Особенно  восхищался  он  мастерством  Франсиско  в   изображении   живых,

говорящих глаз.

   - Я разгадал вашу хитрость, - сказал он. -  Вы  делаете  глазной  белок

меньше натурального, а  радужную  оболочку  -  больше.  -  И  в  ответ  на

удивленный взгляд Гойи пояснил:

   - Обычно поперечник радужной равен одиннадцати миллиметрам. А на  ваших

портретах он доходит до тринадцати. Я сам измерял.

   Гойя не знал, принять ли это в шутку, или нет.

   В другой раз Пераль заговорил о Греко. Он выразил сожаление, что король

Филипп; недостаточно понимал  Греко.  Насколько  больше  было  бы  создано

мастерских творений, если бы Филипп не лишил мастера своей милости.

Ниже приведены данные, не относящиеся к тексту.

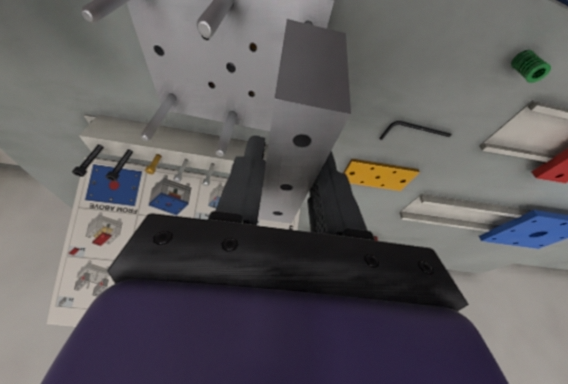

   - Я не согласен с тем восторженным молодым поэтом, который назвал тремя

величайшими испанскими художниками Веласкеса, Мурильо  и  Гойю.  Для  меня

выше всех - Эль Греко, Веласкес и Гойя.

   Гойя  чистосердечно  ответил,  что   Греко   ему   чужд;   слишком   он

жеманно-аристократичен, слишком мало в нем испанского.

   - Должно быть, прав наш дон Хосе Кинтана. Я - настоящий  испанец,  я  -

крестьянин, у меня кисть грубая.

   Наконец  картина  была  готова.   С   полотна   на   зрителя   большими

насмешливыми, немного колючими глазами смотрел умный, даже значительный  и

жутковатый Пераль. Франсиско тщательно выписал кистью: "Goya  a  su  amigo

Joaquin Peral" [Гойя своему другу Хоакину Пералю (исп.)]. Пераль  смотрел,

как Гойя выводит буквы.

   - Спасибо, дон Франсиско, - сказал он.

   Пришло письмо из Хереса, написанное каракулями:

   Серафина напоминала о себе.

   - Возможно,  я  на  несколько  дней  съезжу  в  Херес,  чтобы  написать

Серафину, - сказал Гойя Каэтане.

   - Не лучше ли пригласить ее сюда?  -  заметила  Каэтана.  Она  говорила

равнодушным, небрежным тоном, но  за  ее  словами  чувствовалось  лукавое,

добродушное поощрение, от которого он вскипел.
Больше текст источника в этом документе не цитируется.